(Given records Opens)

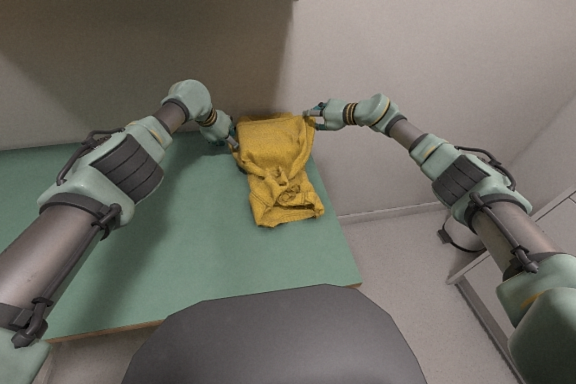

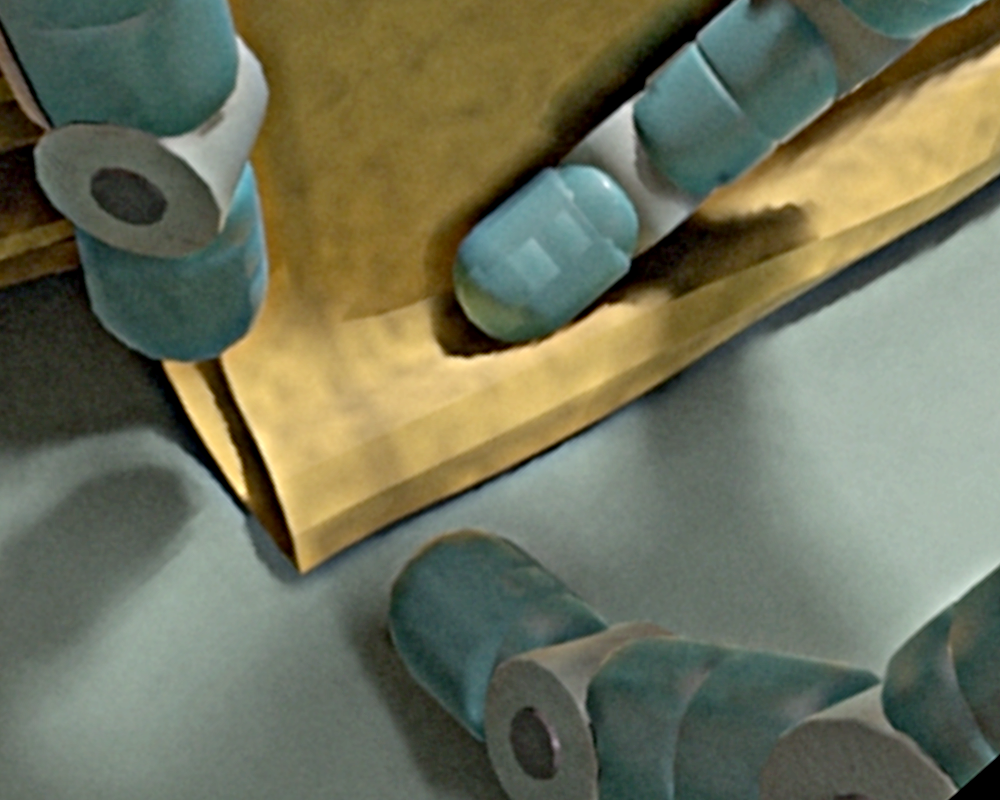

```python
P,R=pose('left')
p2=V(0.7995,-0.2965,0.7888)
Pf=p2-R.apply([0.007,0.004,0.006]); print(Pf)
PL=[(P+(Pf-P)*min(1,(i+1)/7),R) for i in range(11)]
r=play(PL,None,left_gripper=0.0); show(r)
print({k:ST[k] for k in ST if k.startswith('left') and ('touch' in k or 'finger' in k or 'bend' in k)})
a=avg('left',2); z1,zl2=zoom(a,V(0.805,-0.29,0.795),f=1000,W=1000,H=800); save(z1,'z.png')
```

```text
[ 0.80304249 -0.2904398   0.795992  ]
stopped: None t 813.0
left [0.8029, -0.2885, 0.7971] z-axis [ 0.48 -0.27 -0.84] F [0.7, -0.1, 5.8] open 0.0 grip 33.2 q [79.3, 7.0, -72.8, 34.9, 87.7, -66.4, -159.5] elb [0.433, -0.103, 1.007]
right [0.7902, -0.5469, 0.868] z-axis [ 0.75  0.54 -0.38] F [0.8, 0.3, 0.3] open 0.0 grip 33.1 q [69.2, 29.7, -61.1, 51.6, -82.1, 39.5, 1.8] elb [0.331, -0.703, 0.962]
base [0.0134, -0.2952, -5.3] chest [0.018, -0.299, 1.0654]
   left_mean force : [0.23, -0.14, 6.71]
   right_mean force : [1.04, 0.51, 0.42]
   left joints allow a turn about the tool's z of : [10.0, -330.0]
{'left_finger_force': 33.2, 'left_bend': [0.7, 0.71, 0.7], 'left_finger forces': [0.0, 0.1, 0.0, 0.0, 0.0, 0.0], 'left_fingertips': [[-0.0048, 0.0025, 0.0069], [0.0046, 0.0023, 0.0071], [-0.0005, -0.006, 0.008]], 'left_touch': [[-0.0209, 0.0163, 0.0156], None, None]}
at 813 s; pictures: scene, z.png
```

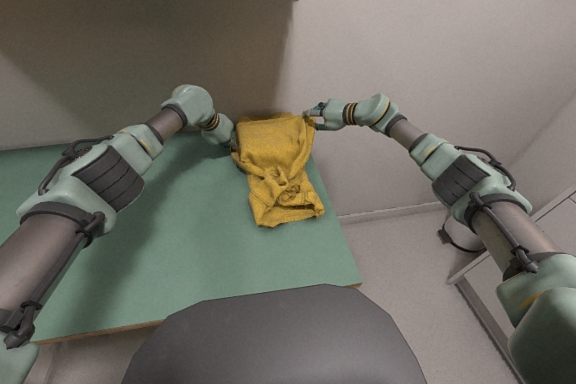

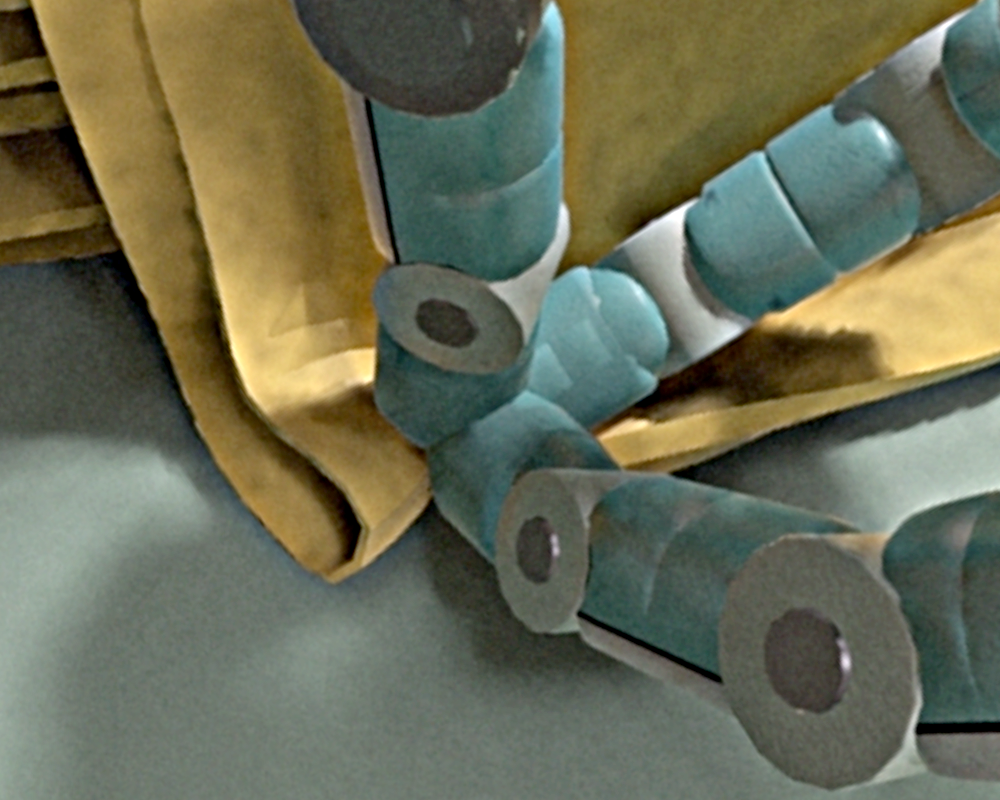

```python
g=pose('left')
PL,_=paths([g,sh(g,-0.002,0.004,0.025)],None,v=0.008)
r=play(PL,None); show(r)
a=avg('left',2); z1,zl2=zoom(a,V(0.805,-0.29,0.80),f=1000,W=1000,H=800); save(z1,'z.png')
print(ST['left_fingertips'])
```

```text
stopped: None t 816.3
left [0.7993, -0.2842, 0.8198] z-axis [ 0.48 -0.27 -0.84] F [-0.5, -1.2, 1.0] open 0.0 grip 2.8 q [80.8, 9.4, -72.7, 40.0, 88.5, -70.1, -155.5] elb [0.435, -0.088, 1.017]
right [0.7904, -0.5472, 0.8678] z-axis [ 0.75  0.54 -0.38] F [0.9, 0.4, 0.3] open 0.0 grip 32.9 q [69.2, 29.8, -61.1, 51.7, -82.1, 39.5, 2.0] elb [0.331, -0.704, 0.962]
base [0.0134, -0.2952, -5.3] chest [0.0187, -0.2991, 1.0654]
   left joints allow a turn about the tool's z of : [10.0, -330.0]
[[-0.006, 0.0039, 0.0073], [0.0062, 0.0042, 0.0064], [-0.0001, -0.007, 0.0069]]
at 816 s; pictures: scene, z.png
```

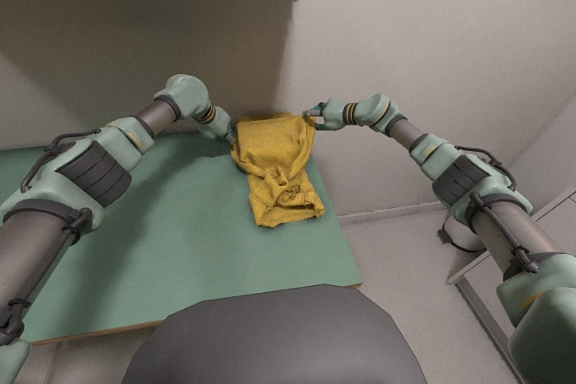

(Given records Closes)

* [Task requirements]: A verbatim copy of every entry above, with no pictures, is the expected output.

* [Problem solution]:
```python
P,R=pose('left')
p2=V(0.7995,-0.2965,0.7888)
Pf=p2-R.apply([0.007,0.004,0.006]); print(Pf)
PL=[(P+(Pf-P)*min(1,(i+1)/7),R) for i in range(11)]
r=play(PL,None,left_gripper=0.0); show(r)
print({k:ST[k] for k in ST if k.startswith('left') and ('touch' in k or 'finger' in k or 'bend' in k)})
a=avg('left',2); z1,zl2=zoom(a,V(0.805,-0.29,0.795),f=1000,W=1000,H=800); save(z1,'z.png')
```

```text
[ 0.80304249 -0.2904398   0.795992  ]
stopped: None t 813.0
left [0.8029, -0.2885, 0.7971] z-axis [ 0.48 -0.27 -0.84] F [0.7, -0.1, 5.8] open 0.0 grip 33.2 q [79.3, 7.0, -72.8, 34.9, 87.7, -66.4, -159.5] elb [0.433, -0.103, 1.007]
right [0.7902, -0.5469, 0.868] z-axis [ 0.75  0.54 -0.38] F [0.8, 0.3, 0.3] open 0.0 grip 33.1 q [69.2, 29.7, -61.1, 51.6, -82.1, 39.5, 1.8] elb [0.331, -0.703, 0.962]
base [0.0134, -0.2952, -5.3] chest [0.018, -0.299, 1.0654]
   left_mean force : [0.23, -0.14, 6.71]
   right_mean force : [1.04, 0.51, 0.42]
   left joints allow a turn about the tool's z of : [10.0, -330.0]
{'left_finger_force': 33.2, 'left_bend': [0.7, 0.71, 0.7], 'left_finger forces': [0.0, 0.1, 0.0, 0.0, 0.0, 0.0], 'left_fingertips': [[-0.0048, 0.0025, 0.0069], [0.0046, 0.0023, 0.0071], [-0.0005, -0.006, 0.008]], 'left_touch': [[-0.0209, 0.0163, 0.0156], None, None]}
at 813 s; pictures: scene, z.png
```



```python
g=pose('left')
PL,_=paths([g,sh(g,-0.002,0.004,0.025)],None,v=0.008)
r=play(PL,None); show(r)
a=avg('left',2); z1,zl2=zoom(a,V(0.805,-0.29,0.80),f=1000,W=1000,H=800); save(z1,'z.png')
print(ST['left_fingertips'])
```

```text
stopped: None t 816.3
left [0.7993, -0.2842, 0.8198] z-axis [ 0.48 -0.27 -0.84] F [-0.5, -1.2, 1.0] open 0.0 grip 2.8 q [80.8, 9.4, -72.7, 40.0, 88.5, -70.1, -155.5] elb [0.435, -0.088, 1.017]
right [0.7904, -0.5472, 0.8678] z-axis [ 0.75  0.54 -0.38] F [0.9, 0.4, 0.3] open 0.0 grip 32.9 q [69.2, 29.8, -61.1, 51.7, -82.1, 39.5, 2.0] elb [0.331, -0.704, 0.962]
base [0.0134, -0.2952, -5.3] chest [0.0187, -0.2991, 1.0654]
   left joints allow a turn about the tool's z of : [10.0, -330.0]
[[-0.006, 0.0039, 0.0073], [0.0062, 0.0042, 0.0064], [-0.0001, -0.007, 0.0069]]
at 816 s; pictures: scene, z.png
```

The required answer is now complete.